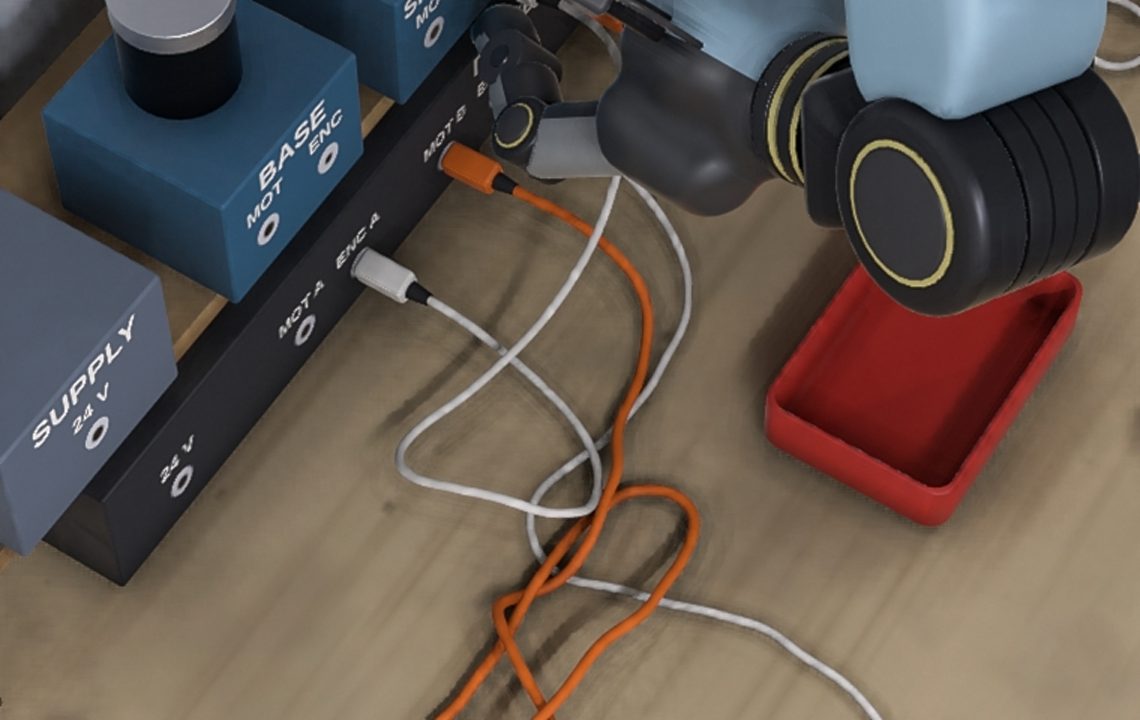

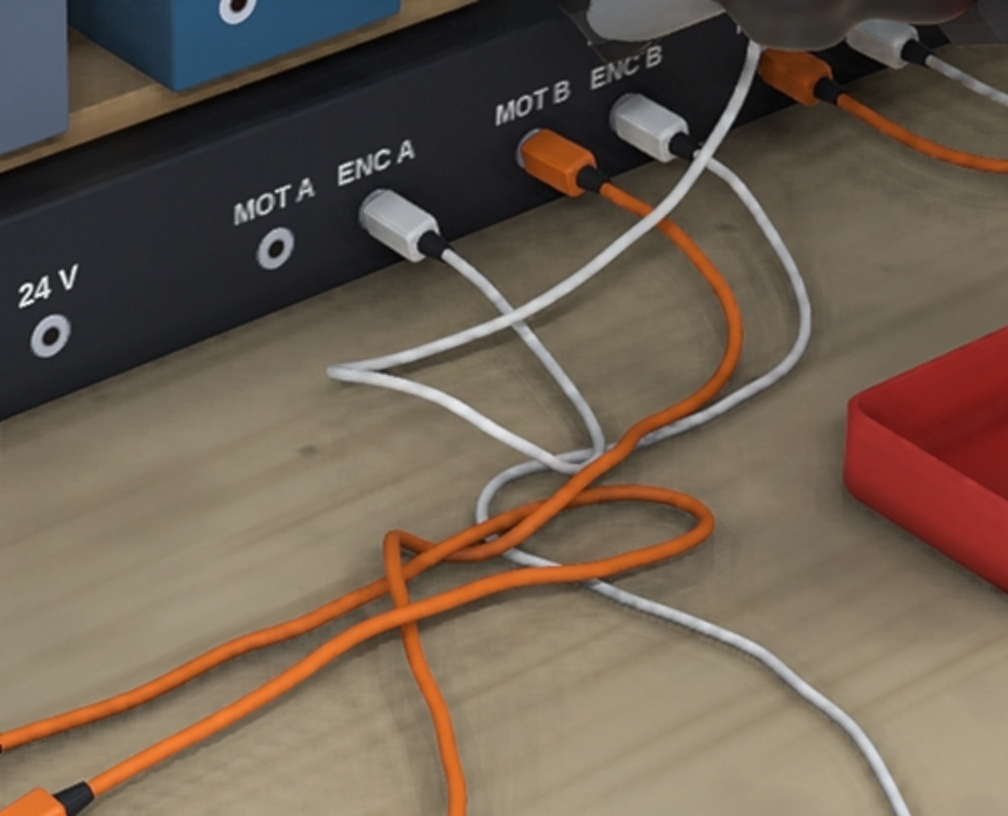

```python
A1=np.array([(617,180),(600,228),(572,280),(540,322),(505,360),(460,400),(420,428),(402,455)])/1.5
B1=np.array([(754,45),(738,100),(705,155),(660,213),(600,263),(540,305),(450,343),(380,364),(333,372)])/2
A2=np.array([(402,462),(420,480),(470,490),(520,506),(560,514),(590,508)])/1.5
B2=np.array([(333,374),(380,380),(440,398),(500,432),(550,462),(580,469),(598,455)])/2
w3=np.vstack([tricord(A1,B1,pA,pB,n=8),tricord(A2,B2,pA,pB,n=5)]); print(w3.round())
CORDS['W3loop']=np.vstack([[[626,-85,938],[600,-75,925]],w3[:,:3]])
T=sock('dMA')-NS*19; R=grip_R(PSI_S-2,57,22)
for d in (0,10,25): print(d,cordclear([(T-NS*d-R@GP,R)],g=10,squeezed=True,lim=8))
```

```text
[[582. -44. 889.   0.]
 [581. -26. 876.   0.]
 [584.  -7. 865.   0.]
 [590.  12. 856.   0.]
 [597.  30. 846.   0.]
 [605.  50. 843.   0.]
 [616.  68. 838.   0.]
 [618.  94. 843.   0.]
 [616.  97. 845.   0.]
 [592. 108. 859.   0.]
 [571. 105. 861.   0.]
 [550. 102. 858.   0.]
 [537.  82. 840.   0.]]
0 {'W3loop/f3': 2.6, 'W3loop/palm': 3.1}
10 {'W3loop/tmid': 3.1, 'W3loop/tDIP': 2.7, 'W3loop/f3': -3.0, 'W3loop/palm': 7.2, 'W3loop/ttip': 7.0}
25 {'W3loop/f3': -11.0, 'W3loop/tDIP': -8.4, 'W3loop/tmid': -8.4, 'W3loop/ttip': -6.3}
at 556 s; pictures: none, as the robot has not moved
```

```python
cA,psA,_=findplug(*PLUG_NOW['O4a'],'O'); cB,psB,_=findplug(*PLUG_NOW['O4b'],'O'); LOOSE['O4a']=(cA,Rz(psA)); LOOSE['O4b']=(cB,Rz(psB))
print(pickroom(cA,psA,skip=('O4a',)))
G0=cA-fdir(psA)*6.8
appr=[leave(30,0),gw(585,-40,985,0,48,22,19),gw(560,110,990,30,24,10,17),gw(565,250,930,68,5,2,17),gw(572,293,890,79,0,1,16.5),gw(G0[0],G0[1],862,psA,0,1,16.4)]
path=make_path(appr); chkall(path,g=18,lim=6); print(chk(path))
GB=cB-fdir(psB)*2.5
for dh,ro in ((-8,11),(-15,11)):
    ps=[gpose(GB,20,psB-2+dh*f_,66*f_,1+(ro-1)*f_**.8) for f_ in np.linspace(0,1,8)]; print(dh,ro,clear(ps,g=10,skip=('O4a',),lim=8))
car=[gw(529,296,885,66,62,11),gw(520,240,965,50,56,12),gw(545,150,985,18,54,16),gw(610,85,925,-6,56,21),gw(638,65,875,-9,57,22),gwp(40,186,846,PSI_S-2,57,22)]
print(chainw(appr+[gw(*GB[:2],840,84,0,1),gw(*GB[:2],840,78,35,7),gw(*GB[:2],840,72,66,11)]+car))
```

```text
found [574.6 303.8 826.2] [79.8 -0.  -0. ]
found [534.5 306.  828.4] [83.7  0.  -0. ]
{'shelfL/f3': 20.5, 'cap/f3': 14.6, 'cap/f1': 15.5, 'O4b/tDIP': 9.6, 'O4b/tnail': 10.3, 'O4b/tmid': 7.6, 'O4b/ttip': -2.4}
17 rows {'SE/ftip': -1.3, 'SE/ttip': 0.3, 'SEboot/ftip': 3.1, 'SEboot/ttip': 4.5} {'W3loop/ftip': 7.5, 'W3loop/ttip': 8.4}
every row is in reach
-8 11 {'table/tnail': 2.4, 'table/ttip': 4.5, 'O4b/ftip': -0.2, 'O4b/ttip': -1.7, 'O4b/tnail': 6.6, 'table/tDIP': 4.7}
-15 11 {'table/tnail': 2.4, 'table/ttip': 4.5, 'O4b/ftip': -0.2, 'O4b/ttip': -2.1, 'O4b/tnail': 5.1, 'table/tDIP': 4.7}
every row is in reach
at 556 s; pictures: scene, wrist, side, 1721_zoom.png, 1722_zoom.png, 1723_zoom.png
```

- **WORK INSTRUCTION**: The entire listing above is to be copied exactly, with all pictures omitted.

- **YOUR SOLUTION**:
```python
A1=np.array([(617,180),(600,228),(572,280),(540,322),(505,360),(460,400),(420,428),(402,455)])/1.5
B1=np.array([(754,45),(738,100),(705,155),(660,213),(600,263),(540,305),(450,343),(380,364),(333,372)])/2
A2=np.array([(402,462),(420,480),(470,490),(520,506),(560,514),(590,508)])/1.5
B2=np.array([(333,374),(380,380),(440,398),(500,432),(550,462),(580,469),(598,455)])/2
w3=np.vstack([tricord(A1,B1,pA,pB,n=8),tricord(A2,B2,pA,pB,n=5)]); print(w3.round())
CORDS['W3loop']=np.vstack([[[626,-85,938],[600,-75,925]],w3[:,:3]])
T=sock('dMA')-NS*19; R=grip_R(PSI_S-2,57,22)
for d in (0,10,25): print(d,cordclear([(T-NS*d-R@GP,R)],g=10,squeezed=True,lim=8))
```

```text
[[582. -44. 889.   0.]
 [581. -26. 876.   0.]
 [584.  -7. 865.   0.]
 [590.  12. 856.   0.]
 [597.  30. 846.   0.]
 [605.  50. 843.   0.]
 [616.  68. 838.   0.]
 [618.  94. 843.   0.]
 [616.  97. 845.   0.]
 [592. 108. 859.   0.]
 [571. 105. 861.   0.]
 [550. 102. 858.   0.]
 [537.  82. 840.   0.]]
0 {'W3loop/f3': 2.6, 'W3loop/palm': 3.1}
10 {'W3loop/tmid': 3.1, 'W3loop/tDIP': 2.7, 'W3loop/f3': -3.0, 'W3loop/palm': 7.2, 'W3loop/ttip': 7.0}
25 {'W3loop/f3': -11.0, 'W3loop/tDIP': -8.4, 'W3loop/tmid': -8.4, 'W3loop/ttip': -6.3}
at 556 s; pictures: none, as the robot has not moved
```

```python
cA,psA,_=findplug(*PLUG_NOW['O4a'],'O'); cB,psB,_=findplug(*PLUG_NOW['O4b'],'O'); LOOSE['O4a']=(cA,Rz(psA)); LOOSE['O4b']=(cB,Rz(psB))
print(pickroom(cA,psA,skip=('O4a',)))
G0=cA-fdir(psA)*6.8
appr=[leave(30,0),gw(585,-40,985,0,48,22,19),gw(560,110,990,30,24,10,17),gw(565,250,930,68,5,2,17),gw(572,293,890,79,0,1,16.5),gw(G0[0],G0[1],862,psA,0,1,16.4)]
path=make_path(appr); chkall(path,g=18,lim=6); print(chk(path))
GB=cB-fdir(psB)*2.5
for dh,ro in ((-8,11),(-15,11)):
    ps=[gpose(GB,20,psB-2+dh*f_,66*f_,1+(ro-1)*f_**.8) for f_ in np.linspace(0,1,8)]; print(dh,ro,clear(ps,g=10,skip=('O4a',),lim=8))
car=[gw(529,296,885,66,62,11),gw(520,240,965,50,56,12),gw(545,150,985,18,54,16),gw(610,85,925,-6,56,21),gw(638,65,875,-9,57,22),gwp(40,186,846,PSI_S-2,57,22)]
print(chainw(appr+[gw(*GB[:2],840,84,0,1),gw(*GB[:2],840,78,35,7),gw(*GB[:2],840,72,66,11)]+car))
```

```text
found [574.6 303.8 826.2] [79.8 -0.  -0. ]
found [534.5 306.  828.4] [83.7  0.  -0. ]
{'shelfL/f3': 20.5, 'cap/f3': 14.6, 'cap/f1': 15.5, 'O4b/tDIP': 9.6, 'O4b/tnail': 10.3, 'O4b/tmid': 7.6, 'O4b/ttip': -2.4}
17 rows {'SE/ftip': -1.3, 'SE/ttip': 0.3, 'SEboot/ftip': 3.1, 'SEboot/ttip': 4.5} {'W3loop/ftip': 7.5, 'W3loop/ttip': 8.4}
every row is in reach
-8 11 {'table/tnail': 2.4, 'table/ttip': 4.5, 'O4b/ftip': -0.2, 'O4b/ttip': -1.7, 'O4b/tnail': 6.6, 'table/tDIP': 4.7}
-15 11 {'table/tnail': 2.4, 'table/ttip': 4.5, 'O4b/ftip': -0.2, 'O4b/ttip': -2.1, 'O4b/tnail': 5.1, 'table/tDIP': 4.7}
every row is in reach
at 556 s; pictures: scene, wrist, side, 1721_zoom.png, 1722_zoom.png, 1723_zoom.png
```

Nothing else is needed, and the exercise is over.